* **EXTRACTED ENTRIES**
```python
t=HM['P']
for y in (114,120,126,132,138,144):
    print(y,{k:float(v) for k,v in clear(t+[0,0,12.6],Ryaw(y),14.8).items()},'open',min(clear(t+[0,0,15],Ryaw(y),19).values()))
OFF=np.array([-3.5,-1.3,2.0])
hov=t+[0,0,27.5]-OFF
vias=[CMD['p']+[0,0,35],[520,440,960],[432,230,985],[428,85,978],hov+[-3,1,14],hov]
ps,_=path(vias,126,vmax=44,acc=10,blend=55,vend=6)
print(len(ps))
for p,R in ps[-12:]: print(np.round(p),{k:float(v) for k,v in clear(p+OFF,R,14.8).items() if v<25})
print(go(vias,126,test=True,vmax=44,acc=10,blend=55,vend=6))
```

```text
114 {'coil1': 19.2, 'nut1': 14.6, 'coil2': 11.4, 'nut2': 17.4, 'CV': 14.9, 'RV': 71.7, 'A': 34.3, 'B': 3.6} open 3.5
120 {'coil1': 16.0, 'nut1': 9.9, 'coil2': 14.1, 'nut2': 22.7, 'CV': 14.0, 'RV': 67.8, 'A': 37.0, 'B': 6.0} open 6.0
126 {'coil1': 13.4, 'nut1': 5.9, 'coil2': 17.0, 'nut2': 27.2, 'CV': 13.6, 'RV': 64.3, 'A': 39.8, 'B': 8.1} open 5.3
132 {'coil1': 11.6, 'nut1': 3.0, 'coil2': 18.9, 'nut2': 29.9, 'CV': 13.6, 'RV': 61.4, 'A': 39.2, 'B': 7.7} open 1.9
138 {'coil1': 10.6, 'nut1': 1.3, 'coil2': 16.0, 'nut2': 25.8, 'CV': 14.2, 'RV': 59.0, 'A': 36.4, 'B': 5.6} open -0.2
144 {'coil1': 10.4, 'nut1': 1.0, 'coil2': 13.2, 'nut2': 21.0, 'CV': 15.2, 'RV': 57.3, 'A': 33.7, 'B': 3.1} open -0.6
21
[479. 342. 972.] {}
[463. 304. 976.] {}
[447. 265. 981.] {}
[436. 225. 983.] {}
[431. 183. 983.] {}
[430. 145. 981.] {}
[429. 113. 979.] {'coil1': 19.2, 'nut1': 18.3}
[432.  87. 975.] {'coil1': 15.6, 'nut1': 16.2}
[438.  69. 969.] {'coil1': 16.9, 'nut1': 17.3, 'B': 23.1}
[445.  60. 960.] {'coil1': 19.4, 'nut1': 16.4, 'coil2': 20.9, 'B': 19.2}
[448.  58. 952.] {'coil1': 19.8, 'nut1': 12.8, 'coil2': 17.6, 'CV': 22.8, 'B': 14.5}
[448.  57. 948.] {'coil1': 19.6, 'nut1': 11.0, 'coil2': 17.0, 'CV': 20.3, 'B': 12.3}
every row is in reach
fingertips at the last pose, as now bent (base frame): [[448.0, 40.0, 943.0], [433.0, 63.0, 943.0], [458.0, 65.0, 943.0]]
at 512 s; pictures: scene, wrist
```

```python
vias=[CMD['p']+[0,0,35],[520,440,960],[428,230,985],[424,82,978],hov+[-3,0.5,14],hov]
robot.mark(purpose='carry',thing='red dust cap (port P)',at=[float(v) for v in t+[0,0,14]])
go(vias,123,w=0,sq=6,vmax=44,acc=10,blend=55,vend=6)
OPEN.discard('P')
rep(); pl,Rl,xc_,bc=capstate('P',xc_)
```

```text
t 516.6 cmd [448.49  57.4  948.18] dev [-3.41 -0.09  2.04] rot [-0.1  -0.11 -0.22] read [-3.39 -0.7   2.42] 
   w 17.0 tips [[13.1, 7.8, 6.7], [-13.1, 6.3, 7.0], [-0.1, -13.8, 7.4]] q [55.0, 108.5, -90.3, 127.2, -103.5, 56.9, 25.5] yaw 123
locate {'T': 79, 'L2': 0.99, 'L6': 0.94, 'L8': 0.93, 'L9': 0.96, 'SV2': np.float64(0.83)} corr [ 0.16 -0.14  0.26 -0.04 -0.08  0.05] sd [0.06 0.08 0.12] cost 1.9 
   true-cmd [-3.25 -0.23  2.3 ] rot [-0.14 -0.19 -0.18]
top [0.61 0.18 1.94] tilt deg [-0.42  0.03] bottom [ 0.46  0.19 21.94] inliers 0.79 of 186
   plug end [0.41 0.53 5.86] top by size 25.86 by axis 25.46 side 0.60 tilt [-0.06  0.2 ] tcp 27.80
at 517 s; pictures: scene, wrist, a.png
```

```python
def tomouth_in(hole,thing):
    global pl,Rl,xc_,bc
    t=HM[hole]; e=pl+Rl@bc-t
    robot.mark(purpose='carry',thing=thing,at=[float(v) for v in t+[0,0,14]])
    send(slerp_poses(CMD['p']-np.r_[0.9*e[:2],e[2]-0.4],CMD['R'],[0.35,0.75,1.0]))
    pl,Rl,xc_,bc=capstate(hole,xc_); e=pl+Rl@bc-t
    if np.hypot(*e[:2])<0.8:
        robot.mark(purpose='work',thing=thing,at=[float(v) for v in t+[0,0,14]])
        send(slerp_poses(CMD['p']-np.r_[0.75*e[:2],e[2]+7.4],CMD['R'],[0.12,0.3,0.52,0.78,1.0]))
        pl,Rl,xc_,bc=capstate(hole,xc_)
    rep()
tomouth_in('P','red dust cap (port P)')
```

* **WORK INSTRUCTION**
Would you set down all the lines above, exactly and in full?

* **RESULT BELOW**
```python
t=HM['P']
for y in (114,120,126,132,138,144):
    print(y,{k:float(v) for k,v in clear(t+[0,0,12.6],Ryaw(y),14.8).items()},'open',min(clear(t+[0,0,15],Ryaw(y),19).values()))
OFF=np.array([-3.5,-1.3,2.0])
hov=t+[0,0,27.5]-OFF
vias=[CMD['p']+[0,0,35],[520,440,960],[432,230,985],[428,85,978],hov+[-3,1,14],hov]
ps,_=path(vias,126,vmax=44,acc=10,blend=55,vend=6)
print(len(ps))
for p,R in ps[-12:]: print(np.round(p),{k:float(v) for k,v in clear(p+OFF,R,14.8).items() if v<25})
print(go(vias,126,test=True,vmax=44,acc=10,blend=55,vend=6))
```

```text
114 {'coil1': 19.2, 'nut1': 14.6, 'coil2': 11.4, 'nut2': 17.4, 'CV': 14.9, 'RV': 71.7, 'A': 34.3, 'B': 3.6} open 3.5
120 {'coil1': 16.0, 'nut1': 9.9, 'coil2': 14.1, 'nut2': 22.7, 'CV': 14.0, 'RV': 67.8, 'A': 37.0, 'B': 6.0} open 6.0
126 {'coil1': 13.4, 'nut1': 5.9, 'coil2': 17.0, 'nut2': 27.2, 'CV': 13.6, 'RV': 64.3, 'A': 39.8, 'B': 8.1} open 5.3
132 {'coil1': 11.6, 'nut1': 3.0, 'coil2': 18.9, 'nut2': 29.9, 'CV': 13.6, 'RV': 61.4, 'A': 39.2, 'B': 7.7} open 1.9
138 {'coil1': 10.6, 'nut1': 1.3, 'coil2': 16.0, 'nut2': 25.8, 'CV': 14.2, 'RV': 59.0, 'A': 36.4, 'B': 5.6} open -0.2
144 {'coil1': 10.4, 'nut1': 1.0, 'coil2': 13.2, 'nut2': 21.0, 'CV': 15.2, 'RV': 57.3, 'A': 33.7, 'B': 3.1} open -0.6
21
[479. 342. 972.] {}
[463. 304. 976.] {}
[447. 265. 981.] {}
[436. 225. 983.] {}
[431. 183. 983.] {}
[430. 145. 981.] {}
[429. 113. 979.] {'coil1': 19.2, 'nut1': 18.3}
[432.  87. 975.] {'coil1': 15.6, 'nut1': 16.2}
[438.  69. 969.] {'coil1': 16.9, 'nut1': 17.3, 'B': 23.1}
[445.  60. 960.] {'coil1': 19.4, 'nut1': 16.4, 'coil2': 20.9, 'B': 19.2}
[448.  58. 952.] {'coil1': 19.8, 'nut1': 12.8, 'coil2': 17.6, 'CV': 22.8, 'B': 14.5}
[448.  57. 948.] {'coil1': 19.6, 'nut1': 11.0, 'coil2': 17.0, 'CV': 20.3, 'B': 12.3}
every row is in reach
fingertips at the last pose, as now bent (base frame): [[448.0, 40.0, 943.0], [433.0, 63.0, 943.0], [458.0, 65.0, 943.0]]
at 512 s; pictures: scene, wrist
```

```python
vias=[CMD['p']+[0,0,35],[520,440,960],[428,230,985],[424,82,978],hov+[-3,0.5,14],hov]
robot.mark(purpose='carry',thing='red dust cap (port P)',at=[float(v) for v in t+[0,0,14]])
go(vias,123,w=0,sq=6,vmax=44,acc=10,blend=55,vend=6)
OPEN.discard('P')
rep(); pl,Rl,xc_,bc=capstate('P',xc_)
```

```text
t 516.6 cmd [448.49  57.4  948.18] dev [-3.41 -0.09  2.04] rot [-0.1  -0.11 -0.22] read [-3.39 -0.7   2.42] 
   w 17.0 tips [[13.1, 7.8, 6.7], [-13.1, 6.3, 7.0], [-0.1, -13.8, 7.4]] q [55.0, 108.5, -90.3, 127.2, -103.5, 56.9, 25.5] yaw 123
locate {'T': 79, 'L2': 0.99, 'L6': 0.94, 'L8': 0.93, 'L9': 0.96, 'SV2': np.float64(0.83)} corr [ 0.16 -0.14  0.26 -0.04 -0.08  0.05] sd [0.06 0.08 0.12] cost 1.9 
   true-cmd [-3.25 -0.23  2.3 ] rot [-0.14 -0.19 -0.18]
top [0.61 0.18 1.94] tilt deg [-0.42  0.03] bottom [ 0.46  0.19 21.94] inliers 0.79 of 186
   plug end [0.41 0.53 5.86] top by size 25.86 by axis 25.46 side 0.60 tilt [-0.06  0.2 ] tcp 27.80
at 517 s; pictures: scene, wrist, a.png
```

```python
def tomouth_in(hole,thing):
    global pl,Rl,xc_,bc
    t=HM[hole]; e=pl+Rl@bc-t
    robot.mark(purpose='carry',thing=thing,at=[float(v) for v in t+[0,0,14]])
    send(slerp_poses(CMD['p']-np.r_[0.9*e[:2],e[2]-0.4],CMD['R'],[0.35,0.75,1.0]))
    pl,Rl,xc_,bc=capstate(hole,xc_); e=pl+Rl@bc-t
    if np.hypot(*e[:2])<0.8:
        robot.mark(purpose='work',thing=thing,at=[float(v) for v in t+[0,0,14]])
        send(slerp_poses(CMD['p']-np.r_[0.75*e[:2],e[2]+7.4],CMD['R'],[0.12,0.3,0.52,0.78,1.0]))
        pl,Rl,xc_,bc=capstate(hole,xc_)
    rep()
tomouth_in('P','red dust cap (port P)')
```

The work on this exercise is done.